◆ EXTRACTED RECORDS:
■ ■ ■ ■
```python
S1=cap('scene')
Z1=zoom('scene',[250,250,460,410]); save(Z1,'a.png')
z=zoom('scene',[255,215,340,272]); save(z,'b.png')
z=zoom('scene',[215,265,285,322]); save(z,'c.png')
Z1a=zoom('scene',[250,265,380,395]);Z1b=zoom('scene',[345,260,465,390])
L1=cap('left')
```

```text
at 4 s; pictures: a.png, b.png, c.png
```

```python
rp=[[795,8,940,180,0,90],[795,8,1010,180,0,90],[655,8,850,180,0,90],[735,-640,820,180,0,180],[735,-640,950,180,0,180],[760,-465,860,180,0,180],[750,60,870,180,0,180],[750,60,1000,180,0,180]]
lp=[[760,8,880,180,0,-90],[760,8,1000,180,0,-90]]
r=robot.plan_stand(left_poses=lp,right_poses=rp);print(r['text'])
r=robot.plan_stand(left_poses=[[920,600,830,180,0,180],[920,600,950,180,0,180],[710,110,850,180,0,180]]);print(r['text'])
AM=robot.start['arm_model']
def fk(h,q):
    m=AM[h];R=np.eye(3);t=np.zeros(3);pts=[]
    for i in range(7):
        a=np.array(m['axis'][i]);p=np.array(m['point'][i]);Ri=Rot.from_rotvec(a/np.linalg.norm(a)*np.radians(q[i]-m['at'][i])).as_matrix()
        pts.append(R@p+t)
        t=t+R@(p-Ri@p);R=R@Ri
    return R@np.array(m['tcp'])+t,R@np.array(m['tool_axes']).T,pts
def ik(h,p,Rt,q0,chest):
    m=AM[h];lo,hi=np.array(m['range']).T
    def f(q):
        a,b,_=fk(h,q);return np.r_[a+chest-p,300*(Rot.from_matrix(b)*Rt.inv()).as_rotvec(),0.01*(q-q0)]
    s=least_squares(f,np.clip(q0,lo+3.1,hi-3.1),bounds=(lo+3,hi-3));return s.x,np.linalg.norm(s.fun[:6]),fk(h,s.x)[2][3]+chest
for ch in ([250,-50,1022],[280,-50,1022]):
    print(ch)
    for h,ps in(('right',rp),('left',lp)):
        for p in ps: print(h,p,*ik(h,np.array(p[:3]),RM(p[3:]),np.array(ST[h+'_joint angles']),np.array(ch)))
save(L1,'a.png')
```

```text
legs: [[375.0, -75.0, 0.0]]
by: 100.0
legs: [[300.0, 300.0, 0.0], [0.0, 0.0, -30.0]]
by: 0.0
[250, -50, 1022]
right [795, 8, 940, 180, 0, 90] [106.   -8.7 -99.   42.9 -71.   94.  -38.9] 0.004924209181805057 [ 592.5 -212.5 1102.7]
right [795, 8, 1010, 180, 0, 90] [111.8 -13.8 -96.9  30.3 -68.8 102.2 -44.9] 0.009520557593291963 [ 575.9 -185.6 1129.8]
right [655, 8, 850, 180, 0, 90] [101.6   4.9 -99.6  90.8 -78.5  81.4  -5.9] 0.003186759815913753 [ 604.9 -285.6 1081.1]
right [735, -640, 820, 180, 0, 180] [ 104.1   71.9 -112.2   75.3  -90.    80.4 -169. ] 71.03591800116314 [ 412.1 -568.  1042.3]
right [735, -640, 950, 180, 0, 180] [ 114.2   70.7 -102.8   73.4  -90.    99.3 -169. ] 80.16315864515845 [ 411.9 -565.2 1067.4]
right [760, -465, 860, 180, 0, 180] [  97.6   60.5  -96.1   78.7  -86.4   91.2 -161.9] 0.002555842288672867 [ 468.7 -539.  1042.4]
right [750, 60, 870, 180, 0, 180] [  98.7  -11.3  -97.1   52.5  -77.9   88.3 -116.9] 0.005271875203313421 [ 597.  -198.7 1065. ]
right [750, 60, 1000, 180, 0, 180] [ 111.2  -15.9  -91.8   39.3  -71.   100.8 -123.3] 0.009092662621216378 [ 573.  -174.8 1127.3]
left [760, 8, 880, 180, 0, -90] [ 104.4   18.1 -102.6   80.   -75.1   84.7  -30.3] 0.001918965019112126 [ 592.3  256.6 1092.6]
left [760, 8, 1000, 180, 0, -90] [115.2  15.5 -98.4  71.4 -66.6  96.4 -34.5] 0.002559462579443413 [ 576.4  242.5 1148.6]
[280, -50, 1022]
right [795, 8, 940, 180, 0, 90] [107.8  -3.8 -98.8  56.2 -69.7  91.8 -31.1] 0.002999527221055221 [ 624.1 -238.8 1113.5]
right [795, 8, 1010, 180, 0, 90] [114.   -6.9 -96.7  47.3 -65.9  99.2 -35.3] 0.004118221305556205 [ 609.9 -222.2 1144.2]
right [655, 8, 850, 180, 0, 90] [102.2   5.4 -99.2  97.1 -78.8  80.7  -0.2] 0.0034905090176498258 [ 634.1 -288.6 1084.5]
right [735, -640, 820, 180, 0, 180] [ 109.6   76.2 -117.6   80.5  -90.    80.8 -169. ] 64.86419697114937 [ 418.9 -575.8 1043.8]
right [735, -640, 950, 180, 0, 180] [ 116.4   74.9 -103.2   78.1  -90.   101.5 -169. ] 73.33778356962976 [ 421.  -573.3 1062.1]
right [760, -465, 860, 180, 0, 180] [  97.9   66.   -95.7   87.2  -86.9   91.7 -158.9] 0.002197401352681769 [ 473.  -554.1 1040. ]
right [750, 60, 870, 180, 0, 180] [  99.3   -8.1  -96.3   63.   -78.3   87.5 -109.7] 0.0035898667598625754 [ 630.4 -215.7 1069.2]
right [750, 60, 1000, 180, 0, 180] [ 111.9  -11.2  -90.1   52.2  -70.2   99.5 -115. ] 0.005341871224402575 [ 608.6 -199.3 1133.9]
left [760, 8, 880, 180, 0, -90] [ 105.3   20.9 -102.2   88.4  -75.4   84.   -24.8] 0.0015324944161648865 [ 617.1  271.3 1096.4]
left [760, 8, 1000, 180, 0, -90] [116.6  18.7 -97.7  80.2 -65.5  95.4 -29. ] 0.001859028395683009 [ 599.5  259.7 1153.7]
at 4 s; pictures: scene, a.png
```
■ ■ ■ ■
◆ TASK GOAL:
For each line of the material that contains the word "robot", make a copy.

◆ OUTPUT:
r=robot.plan_stand(left_poses=lp,right_poses=rp);print(r['text'])
r=robot.plan_stand(left_poses=[[920,600,830,180,0,180],[920,600,950,180,0,180],[710,110,850,180,0,180]]);print(r['text'])
AM=robot.start['arm_model']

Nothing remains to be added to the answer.